30ème Biennale d’Issy : Interview Laure Malherbe, commissaire invitée 

Florian Jayet, Série Les bateaux voguent dans le ciel d’autrefois 2025 courtesy de l’artiste

A l’occasion des 30 ans de la Biennale d’Issy, Sophie Deschamps, présidente Anne Malherbe, critique d’art et commissaire ont conçu une narration autour de l’eau, matière plastique et symbolique, résolument « intranquille ». La soixantaine d’artistes réunis, émergents ou plus confirmés se saisit de cette surface de projection et d’expérimentation autour de questionnements et mediums multiples. Anne Malherbe nous décrypte la méthodologie, les processus et critères de sélection, le parcours qui se dessine dans le musée de la carte à jouer et au-delà. Parmi les révélations : l’œuvre d’Esmeralda Kosmatopoulos sur le destin des migrants de l’île de Lesbos, le projet de Guillaume Barth (affiche de la Biennale) réalisé avec les communautés Aymaras du grand désert de sel de Bolivie, les cartographies d’Elsa Guillaume à la Station Biologique de Roscoff, les détournements de fluides de Dewar et Gicquel, les monochromes immersif de Nicolas Floc’h… entre autres surgissements. Anne Malherbe a répondu à mes questions. 

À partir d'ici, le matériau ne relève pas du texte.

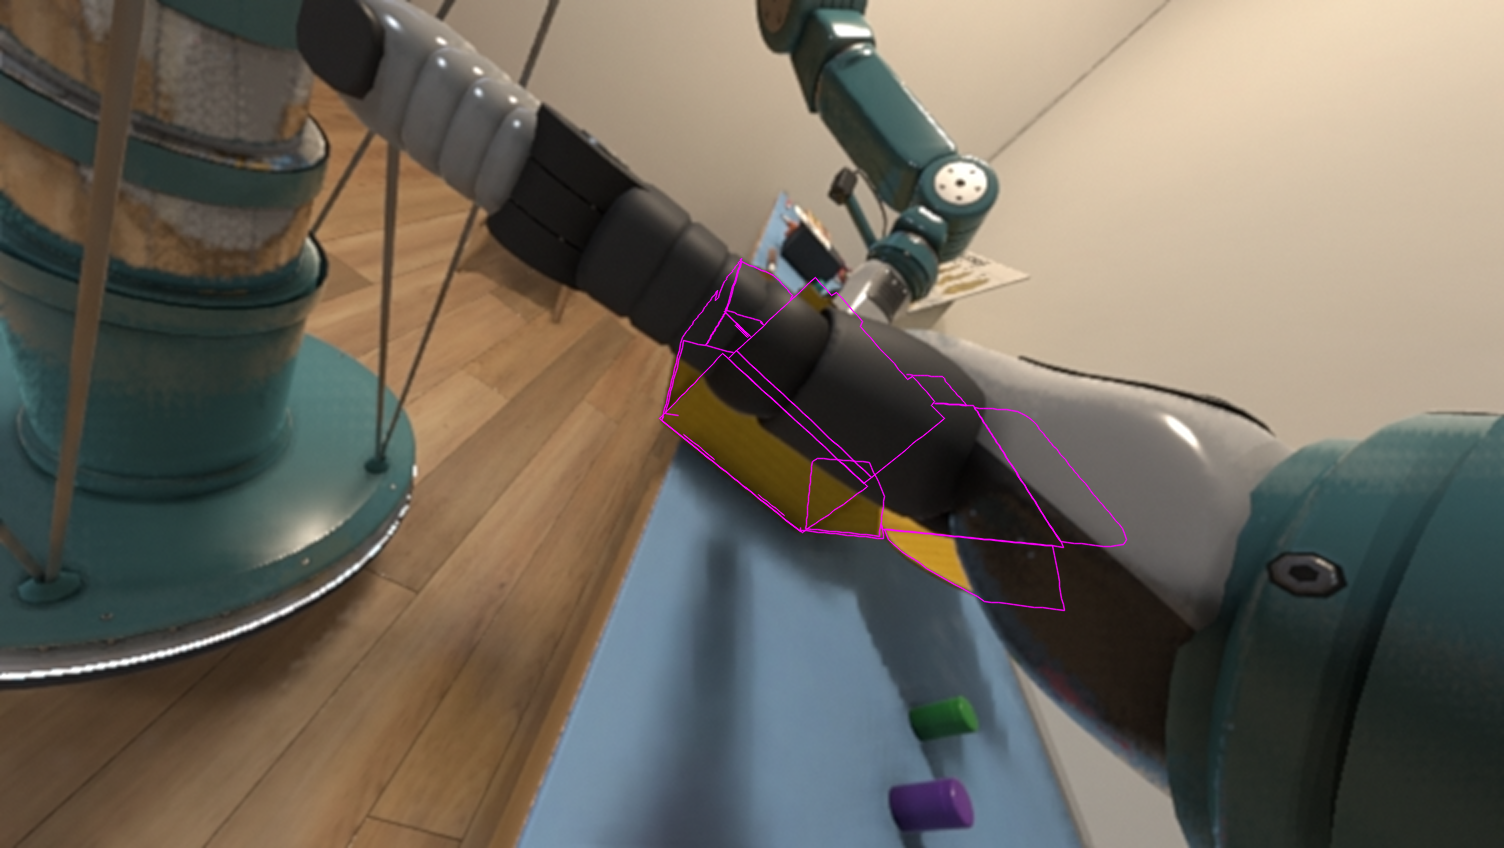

Guillaume Barth, Elina, 2015, photographie de la sculpture en sel et eau 300 cm de diamètre, Bolivie, projet Elina, 2013-2015 © Guillaume Barth

Comment avez-vous construit cette proposition avec Sophie Deschamps ? 

L’idée de la Biennale d’Issy est de proposer aux artistes un thème qui puisse être abordé par toutes sortes de médiums et à partir de points de vue différents. Le thème de l’eau est à la fois intemporel, il appartient pleinement à l’histoire de l’art, mais c’est aussi évidemment un thème d’actualité. Parler de « l’eau intranquille », c’était une façon de mettre l’accent sur la multiplicité de ce thème, sur ses ambivalences, loin de l’image lisse, de carte postale, qu’on pourrait en avoir.

Marlon Wobst, Purple Sea 2024 courtesy de l’artiste & galerie Maria Lund

Comment les artistes s’emparent-ils du thème de l’eau ? 

Il n’y a pas deux œuvres similaires, en dépit du fait que nous avons cinquante-huit artistes au total. Certains artistes utilisent l’eau comme moyen technique, d’autres cherchent à en capter l’essence, les reflets. Chez beaucoup, l’eau est l’élément central dans une réflexion plus vaste sur les drames des embarcations de migrants et les problématiques écologiques : fonte des glaciers, désertification, pollution, surexploitation de sites naturels, etc. L’eau est aussi souvent envisagée de façon symbolique : elle représente le flux du temps, le passage des civilisations, la mémoire. Et puis, parfois, l’eau est tout simplement une source de bien-être et de sensations, mais aussi de rêves et d’imaginaire. C’est enfin une réalité géographique. 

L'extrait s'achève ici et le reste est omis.